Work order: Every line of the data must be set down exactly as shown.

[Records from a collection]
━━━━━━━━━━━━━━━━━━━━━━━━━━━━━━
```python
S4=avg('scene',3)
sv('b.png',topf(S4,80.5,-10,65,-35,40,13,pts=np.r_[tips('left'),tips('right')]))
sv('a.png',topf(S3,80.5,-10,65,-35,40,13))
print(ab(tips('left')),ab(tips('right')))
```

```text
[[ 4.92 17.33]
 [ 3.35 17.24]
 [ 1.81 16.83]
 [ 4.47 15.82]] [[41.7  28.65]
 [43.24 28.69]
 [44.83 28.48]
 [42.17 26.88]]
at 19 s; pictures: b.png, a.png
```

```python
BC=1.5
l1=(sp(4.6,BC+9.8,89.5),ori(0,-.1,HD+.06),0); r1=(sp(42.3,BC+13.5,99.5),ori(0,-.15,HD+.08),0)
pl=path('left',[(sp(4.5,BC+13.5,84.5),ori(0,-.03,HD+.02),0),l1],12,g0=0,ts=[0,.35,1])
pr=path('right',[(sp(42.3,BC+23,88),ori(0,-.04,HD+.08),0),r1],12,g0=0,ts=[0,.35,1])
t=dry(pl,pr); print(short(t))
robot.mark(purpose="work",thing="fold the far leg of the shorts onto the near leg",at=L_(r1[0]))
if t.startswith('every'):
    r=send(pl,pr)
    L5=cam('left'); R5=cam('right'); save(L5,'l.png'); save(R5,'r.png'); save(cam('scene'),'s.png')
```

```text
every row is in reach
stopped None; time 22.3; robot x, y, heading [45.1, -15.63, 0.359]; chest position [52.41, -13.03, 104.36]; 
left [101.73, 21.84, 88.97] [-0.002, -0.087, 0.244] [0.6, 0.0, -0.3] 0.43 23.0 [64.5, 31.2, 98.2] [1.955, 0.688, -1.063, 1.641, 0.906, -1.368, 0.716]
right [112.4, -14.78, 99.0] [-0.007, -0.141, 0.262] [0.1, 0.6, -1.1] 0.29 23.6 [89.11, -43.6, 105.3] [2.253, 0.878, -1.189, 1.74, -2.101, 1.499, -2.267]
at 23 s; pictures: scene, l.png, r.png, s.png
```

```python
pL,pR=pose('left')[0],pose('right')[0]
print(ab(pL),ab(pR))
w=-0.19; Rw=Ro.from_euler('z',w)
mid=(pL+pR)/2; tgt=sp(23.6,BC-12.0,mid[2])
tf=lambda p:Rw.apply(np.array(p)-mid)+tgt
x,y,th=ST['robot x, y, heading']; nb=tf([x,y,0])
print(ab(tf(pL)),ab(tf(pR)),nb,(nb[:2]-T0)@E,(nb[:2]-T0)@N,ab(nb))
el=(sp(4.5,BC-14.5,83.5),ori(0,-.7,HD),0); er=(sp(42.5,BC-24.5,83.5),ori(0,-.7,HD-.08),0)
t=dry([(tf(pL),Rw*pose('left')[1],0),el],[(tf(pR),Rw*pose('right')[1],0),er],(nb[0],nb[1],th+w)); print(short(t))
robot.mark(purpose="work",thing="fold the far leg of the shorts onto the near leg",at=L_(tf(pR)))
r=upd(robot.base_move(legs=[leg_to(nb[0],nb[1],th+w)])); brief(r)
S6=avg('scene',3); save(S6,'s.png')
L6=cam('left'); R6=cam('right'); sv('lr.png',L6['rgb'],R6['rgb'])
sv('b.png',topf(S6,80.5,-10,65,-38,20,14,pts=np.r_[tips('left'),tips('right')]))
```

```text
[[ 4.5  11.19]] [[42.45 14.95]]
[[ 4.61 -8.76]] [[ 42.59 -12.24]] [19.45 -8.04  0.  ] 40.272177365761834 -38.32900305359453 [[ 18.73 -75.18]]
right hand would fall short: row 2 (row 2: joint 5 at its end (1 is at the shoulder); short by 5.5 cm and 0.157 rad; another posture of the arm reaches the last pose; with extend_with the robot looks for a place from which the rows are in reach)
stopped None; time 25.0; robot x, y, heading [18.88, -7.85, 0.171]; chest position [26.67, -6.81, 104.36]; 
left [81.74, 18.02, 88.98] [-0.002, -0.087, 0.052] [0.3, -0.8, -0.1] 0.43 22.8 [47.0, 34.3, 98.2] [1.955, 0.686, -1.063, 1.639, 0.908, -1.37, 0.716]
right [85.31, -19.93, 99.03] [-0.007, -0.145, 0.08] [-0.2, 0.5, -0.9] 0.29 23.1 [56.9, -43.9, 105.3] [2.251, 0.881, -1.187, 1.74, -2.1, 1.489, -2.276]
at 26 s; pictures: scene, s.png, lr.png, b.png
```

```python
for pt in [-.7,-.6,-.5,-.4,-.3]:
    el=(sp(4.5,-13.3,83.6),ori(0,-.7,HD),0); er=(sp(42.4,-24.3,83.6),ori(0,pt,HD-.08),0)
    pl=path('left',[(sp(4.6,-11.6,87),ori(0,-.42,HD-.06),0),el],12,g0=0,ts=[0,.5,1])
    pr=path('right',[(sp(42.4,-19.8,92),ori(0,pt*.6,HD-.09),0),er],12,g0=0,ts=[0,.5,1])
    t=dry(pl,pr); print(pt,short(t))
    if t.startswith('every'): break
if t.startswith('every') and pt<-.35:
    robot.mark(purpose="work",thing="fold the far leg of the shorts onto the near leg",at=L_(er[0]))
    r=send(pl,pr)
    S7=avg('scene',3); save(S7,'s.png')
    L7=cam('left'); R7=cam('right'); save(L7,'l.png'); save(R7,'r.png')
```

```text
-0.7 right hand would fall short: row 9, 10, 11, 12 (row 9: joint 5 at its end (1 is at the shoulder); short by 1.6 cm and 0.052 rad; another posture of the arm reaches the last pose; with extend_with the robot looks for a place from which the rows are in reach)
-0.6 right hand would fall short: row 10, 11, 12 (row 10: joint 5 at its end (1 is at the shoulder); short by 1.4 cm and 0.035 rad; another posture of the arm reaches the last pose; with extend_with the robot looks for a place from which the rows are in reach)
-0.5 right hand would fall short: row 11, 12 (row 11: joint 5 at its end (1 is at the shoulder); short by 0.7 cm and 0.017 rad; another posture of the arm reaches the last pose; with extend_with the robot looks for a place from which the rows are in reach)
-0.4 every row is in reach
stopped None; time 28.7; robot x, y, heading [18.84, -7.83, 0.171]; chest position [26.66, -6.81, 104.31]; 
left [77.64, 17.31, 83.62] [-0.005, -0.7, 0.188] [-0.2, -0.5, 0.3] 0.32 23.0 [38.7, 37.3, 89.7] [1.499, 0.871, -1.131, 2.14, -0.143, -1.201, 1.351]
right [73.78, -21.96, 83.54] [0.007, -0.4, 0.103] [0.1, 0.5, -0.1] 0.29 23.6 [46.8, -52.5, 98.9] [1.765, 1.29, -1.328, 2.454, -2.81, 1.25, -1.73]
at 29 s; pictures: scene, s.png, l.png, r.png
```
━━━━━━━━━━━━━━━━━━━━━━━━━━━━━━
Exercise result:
```python
S4=avg('scene',3)
sv('b.png',topf(S4,80.5,-10,65,-35,40,13,pts=np.r_[tips('left'),tips('right')]))
sv('a.png',topf(S3,80.5,-10,65,-35,40,13))
print(ab(tips('left')),ab(tips('right')))
```

```text
[[ 4.92 17.33]
 [ 3.35 17.24]
 [ 1.81 16.83]
 [ 4.47 15.82]] [[41.7  28.65]
 [43.24 28.69]
 [44.83 28.48]
 [42.17 26.88]]
at 19 s; pictures: b.png, a.png
```

```python
BC=1.5
l1=(sp(4.6,BC+9.8,89.5),ori(0,-.1,HD+.06),0); r1=(sp(42.3,BC+13.5,99.5),ori(0,-.15,HD+.08),0)
pl=path('left',[(sp(4.5,BC+13.5,84.5),ori(0,-.03,HD+.02),0),l1],12,g0=0,ts=[0,.35,1])
pr=path('right',[(sp(42.3,BC+23,88),ori(0,-.04,HD+.08),0),r1],12,g0=0,ts=[0,.35,1])
t=dry(pl,pr); print(short(t))
robot.mark(purpose="work",thing="fold the far leg of the shorts onto the near leg",at=L_(r1[0]))
if t.startswith('every'):
    r=send(pl,pr)
    L5=cam('left'); R5=cam('right'); save(L5,'l.png'); save(R5,'r.png'); save(cam('scene'),'s.png')
```

```text
every row is in reach
stopped None; time 22.3; robot x, y, heading [45.1, -15.63, 0.359]; chest position [52.41, -13.03, 104.36]; 
left [101.73, 21.84, 88.97] [-0.002, -0.087, 0.244] [0.6, 0.0, -0.3] 0.43 23.0 [64.5, 31.2, 98.2] [1.955, 0.688, -1.063, 1.641, 0.906, -1.368, 0.716]
right [112.4, -14.78, 99.0] [-0.007, -0.141, 0.262] [0.1, 0.6, -1.1] 0.29 23.6 [89.11, -43.6, 105.3] [2.253, 0.878, -1.189, 1.74, -2.101, 1.499, -2.267]
at 23 s; pictures: scene, l.png, r.png, s.png
```

```python
pL,pR=pose('left')[0],pose('right')[0]
print(ab(pL),ab(pR))
w=-0.19; Rw=Ro.from_euler('z',w)
mid=(pL+pR)/2; tgt=sp(23.6,BC-12.0,mid[2])
tf=lambda p:Rw.apply(np.array(p)-mid)+tgt
x,y,th=ST['robot x, y, heading']; nb=tf([x,y,0])
print(ab(tf(pL)),ab(tf(pR)),nb,(nb[:2]-T0)@E,(nb[:2]-T0)@N,ab(nb))
el=(sp(4.5,BC-14.5,83.5),ori(0,-.7,HD),0); er=(sp(42.5,BC-24.5,83.5),ori(0,-.7,HD-.08),0)
t=dry([(tf(pL),Rw*pose('left')[1],0),el],[(tf(pR),Rw*pose('right')[1],0),er],(nb[0],nb[1],th+w)); print(short(t))
robot.mark(purpose="work",thing="fold the far leg of the shorts onto the near leg",at=L_(tf(pR)))
r=upd(robot.base_move(legs=[leg_to(nb[0],nb[1],th+w)])); brief(r)
S6=avg('scene',3); save(S6,'s.png')
L6=cam('left'); R6=cam('right'); sv('lr.png',L6['rgb'],R6['rgb'])
sv('b.png',topf(S6,80.5,-10,65,-38,20,14,pts=np.r_[tips('left'),tips('right')]))
```

```text
[[ 4.5  11.19]] [[42.45 14.95]]
[[ 4.61 -8.76]] [[ 42.59 -12.24]] [19.45 -8.04  0.  ] 40.272177365761834 -38.32900305359453 [[ 18.73 -75.18]]
right hand would fall short: row 2 (row 2: joint 5 at its end (1 is at the shoulder); short by 5.5 cm and 0.157 rad; another posture of the arm reaches the last pose; with extend_with the robot looks for a place from which the rows are in reach)
stopped None; time 25.0; robot x, y, heading [18.88, -7.85, 0.171]; chest position [26.67, -6.81, 104.36]; 
left [81.74, 18.02, 88.98] [-0.002, -0.087, 0.052] [0.3, -0.8, -0.1] 0.43 22.8 [47.0, 34.3, 98.2] [1.955, 0.686, -1.063, 1.639, 0.908, -1.37, 0.716]
right [85.31, -19.93, 99.03] [-0.007, -0.145, 0.08] [-0.2, 0.5, -0.9] 0.29 23.1 [56.9, -43.9, 105.3] [2.251, 0.881, -1.187, 1.74, -2.1, 1.489, -2.276]
at 26 s; pictures: scene, s.png, lr.png, b.png
```

```python
for pt in [-.7,-.6,-.5,-.4,-.3]:
    el=(sp(4.5,-13.3,83.6),ori(0,-.7,HD),0); er=(sp(42.4,-24.3,83.6),ori(0,pt,HD-.08),0)
    pl=path('left',[(sp(4.6,-11.6,87),ori(0,-.42,HD-.06),0),el],12,g0=0,ts=[0,.5,1])
    pr=path('right',[(sp(42.4,-19.8,92),ori(0,pt*.6,HD-.09),0),er],12,g0=0,ts=[0,.5,1])
    t=dry(pl,pr); print(pt,short(t))
    if t.startswith('every'): break
if t.startswith('every') and pt<-.35:
    robot.mark(purpose="work",thing="fold the far leg of the shorts onto the near leg",at=L_(er[0]))
    r=send(pl,pr)
    S7=avg('scene',3); save(S7,'s.png')
    L7=cam('left'); R7=cam('right'); save(L7,'l.png'); save(R7,'r.png')
```

```text
-0.7 right hand would fall short: row 9, 10, 11, 12 (row 9: joint 5 at its end (1 is at the shoulder); short by 1.6 cm and 0.052 rad; another posture of the arm reaches the last pose; with extend_with the robot looks for a place from which the rows are in reach)
-0.6 right hand would fall short: row 10, 11, 12 (row 10: joint 5 at its end (1 is at the shoulder); short by 1.4 cm and 0.035 rad; another posture of the arm reaches the last pose; with extend_with the robot looks for a place from which the rows are in reach)
-0.5 right hand would fall short: row 11, 12 (row 11: joint 5 at its end (1 is at the shoulder); short by 0.7 cm and 0.017 rad; another posture of the arm reaches the last pose; with extend_with the robot looks for a place from which the rows are in reach)
-0.4 every row is in reach
stopped None; time 28.7; robot x, y, heading [18.84, -7.83, 0.171]; chest position [26.66, -6.81, 104.31]; 
left [77.64, 17.31, 83.62] [-0.005, -0.7, 0.188] [-0.2, -0.5, 0.3] 0.32 23.0 [38.7, 37.3, 89.7] [1.499, 0.871, -1.131, 2.14, -0.143, -1.201, 1.351]
right [73.78, -21.96, 83.54] [0.007, -0.4, 0.103] [0.1, 0.5, -0.1] 0.29 23.6 [46.8, -52.5, 98.9] [1.765, 1.29, -1.328, 2.454, -2.81, 1.25, -1.73]
at 29 s; pictures: scene, s.png, l.png, r.png
```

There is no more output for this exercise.